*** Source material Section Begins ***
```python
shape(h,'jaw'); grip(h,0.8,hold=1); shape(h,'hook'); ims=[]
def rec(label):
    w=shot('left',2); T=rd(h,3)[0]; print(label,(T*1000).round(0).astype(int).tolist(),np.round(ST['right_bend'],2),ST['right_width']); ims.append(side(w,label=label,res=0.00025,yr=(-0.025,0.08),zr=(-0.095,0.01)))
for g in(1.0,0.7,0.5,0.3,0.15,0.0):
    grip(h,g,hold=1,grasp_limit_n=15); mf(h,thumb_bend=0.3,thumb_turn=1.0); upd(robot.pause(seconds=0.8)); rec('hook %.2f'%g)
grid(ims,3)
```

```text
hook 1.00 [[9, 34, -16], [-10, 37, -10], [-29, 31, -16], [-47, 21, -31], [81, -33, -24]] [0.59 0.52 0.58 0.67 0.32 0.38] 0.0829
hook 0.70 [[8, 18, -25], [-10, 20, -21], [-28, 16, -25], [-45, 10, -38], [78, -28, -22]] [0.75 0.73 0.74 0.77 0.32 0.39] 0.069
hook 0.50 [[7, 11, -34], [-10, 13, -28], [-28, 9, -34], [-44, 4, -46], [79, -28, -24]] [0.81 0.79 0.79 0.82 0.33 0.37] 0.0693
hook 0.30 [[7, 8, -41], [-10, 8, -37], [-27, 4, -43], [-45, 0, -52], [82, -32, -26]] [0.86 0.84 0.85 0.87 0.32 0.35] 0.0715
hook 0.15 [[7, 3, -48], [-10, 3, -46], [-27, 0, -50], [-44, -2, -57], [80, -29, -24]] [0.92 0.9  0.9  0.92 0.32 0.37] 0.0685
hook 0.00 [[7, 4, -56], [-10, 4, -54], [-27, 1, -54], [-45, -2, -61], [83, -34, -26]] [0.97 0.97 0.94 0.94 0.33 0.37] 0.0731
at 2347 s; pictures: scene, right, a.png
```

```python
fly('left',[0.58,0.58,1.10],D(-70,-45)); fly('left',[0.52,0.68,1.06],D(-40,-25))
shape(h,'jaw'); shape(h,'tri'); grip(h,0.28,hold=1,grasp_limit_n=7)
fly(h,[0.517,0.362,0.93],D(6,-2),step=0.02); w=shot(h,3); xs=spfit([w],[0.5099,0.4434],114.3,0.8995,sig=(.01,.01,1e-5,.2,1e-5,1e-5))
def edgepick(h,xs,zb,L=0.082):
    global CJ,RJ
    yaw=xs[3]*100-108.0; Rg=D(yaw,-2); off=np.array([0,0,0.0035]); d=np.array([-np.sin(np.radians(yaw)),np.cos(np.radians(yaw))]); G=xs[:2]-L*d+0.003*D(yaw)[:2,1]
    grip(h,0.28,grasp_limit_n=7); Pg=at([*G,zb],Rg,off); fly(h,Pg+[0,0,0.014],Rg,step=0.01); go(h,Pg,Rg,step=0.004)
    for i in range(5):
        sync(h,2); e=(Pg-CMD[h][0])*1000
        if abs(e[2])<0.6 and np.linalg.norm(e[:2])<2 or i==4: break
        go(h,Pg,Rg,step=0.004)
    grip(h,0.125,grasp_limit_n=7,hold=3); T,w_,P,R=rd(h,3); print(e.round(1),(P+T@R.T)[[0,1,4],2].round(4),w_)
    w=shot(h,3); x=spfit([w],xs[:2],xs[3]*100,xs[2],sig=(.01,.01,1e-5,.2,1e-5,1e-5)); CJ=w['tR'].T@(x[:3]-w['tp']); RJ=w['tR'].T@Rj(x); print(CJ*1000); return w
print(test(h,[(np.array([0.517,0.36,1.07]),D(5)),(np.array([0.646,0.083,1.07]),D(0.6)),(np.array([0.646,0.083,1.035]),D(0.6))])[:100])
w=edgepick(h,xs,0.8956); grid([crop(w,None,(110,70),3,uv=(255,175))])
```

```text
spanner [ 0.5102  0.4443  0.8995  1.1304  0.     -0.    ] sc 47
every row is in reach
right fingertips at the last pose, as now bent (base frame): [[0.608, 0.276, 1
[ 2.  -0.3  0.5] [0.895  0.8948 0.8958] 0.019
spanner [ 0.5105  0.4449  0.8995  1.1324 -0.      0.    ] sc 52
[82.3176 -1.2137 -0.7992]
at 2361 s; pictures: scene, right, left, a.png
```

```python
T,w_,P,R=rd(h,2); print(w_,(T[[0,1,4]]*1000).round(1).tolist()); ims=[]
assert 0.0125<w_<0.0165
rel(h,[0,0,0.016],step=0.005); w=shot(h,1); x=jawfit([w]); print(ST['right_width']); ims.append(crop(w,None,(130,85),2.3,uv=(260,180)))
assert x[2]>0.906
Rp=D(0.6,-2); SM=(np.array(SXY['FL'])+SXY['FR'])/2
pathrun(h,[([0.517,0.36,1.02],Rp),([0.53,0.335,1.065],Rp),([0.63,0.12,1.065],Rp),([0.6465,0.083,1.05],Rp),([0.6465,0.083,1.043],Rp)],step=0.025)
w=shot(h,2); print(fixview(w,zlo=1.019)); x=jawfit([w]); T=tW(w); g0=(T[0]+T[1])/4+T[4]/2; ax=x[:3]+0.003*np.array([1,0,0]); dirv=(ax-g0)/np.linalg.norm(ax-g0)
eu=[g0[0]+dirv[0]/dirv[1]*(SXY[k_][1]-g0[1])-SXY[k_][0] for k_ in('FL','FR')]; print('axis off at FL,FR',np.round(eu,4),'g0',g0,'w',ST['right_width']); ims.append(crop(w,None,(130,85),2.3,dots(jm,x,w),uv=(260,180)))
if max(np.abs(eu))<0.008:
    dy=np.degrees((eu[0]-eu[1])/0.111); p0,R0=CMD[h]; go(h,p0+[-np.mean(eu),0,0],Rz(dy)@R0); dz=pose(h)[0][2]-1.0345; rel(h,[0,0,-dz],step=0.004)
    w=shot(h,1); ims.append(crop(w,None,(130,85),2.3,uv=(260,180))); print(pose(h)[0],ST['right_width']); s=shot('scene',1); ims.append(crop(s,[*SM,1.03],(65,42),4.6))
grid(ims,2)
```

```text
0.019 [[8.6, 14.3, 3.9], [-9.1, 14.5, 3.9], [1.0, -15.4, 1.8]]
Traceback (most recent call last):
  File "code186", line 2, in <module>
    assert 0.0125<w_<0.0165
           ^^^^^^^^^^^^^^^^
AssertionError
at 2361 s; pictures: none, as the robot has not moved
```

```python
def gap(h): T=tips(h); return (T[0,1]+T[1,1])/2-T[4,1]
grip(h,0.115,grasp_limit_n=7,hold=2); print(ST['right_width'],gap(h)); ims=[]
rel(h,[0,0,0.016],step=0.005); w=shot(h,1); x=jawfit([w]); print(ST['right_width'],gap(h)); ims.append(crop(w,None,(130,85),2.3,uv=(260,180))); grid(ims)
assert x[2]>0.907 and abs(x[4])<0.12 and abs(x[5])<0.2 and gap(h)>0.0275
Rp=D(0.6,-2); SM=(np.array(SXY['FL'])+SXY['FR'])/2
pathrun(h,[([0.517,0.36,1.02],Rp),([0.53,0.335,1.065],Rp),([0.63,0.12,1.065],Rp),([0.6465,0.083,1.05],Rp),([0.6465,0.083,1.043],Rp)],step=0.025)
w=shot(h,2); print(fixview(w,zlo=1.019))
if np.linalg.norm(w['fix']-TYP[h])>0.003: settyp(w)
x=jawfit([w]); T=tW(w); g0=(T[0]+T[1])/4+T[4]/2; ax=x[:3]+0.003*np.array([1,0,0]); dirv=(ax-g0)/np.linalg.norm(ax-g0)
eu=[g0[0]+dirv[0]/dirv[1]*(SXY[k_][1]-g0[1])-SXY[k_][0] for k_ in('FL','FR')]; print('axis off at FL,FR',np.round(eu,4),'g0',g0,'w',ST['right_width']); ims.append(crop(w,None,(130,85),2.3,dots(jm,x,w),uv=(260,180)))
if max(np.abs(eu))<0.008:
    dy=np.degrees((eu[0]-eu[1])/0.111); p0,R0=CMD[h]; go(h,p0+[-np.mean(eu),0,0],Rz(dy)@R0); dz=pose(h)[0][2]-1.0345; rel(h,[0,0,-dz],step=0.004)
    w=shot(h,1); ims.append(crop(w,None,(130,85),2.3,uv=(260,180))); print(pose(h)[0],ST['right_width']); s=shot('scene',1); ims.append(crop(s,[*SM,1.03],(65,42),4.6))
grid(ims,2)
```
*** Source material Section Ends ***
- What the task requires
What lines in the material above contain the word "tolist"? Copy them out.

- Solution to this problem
    w=shot('left',2); T=rd(h,3)[0]; print(label,(T*1000).round(0).astype(int).tolist(),np.round(ST['right_bend'],2),ST['right_width']); ims.append(side(w,label=label,res=0.00025,yr=(-0.025,0.08),zr=(-0.095,0.01)))
T,w_,P,R=rd(h,2); print(w_,(T[[0,1,4]]*1000).round(1).tolist()); ims=[]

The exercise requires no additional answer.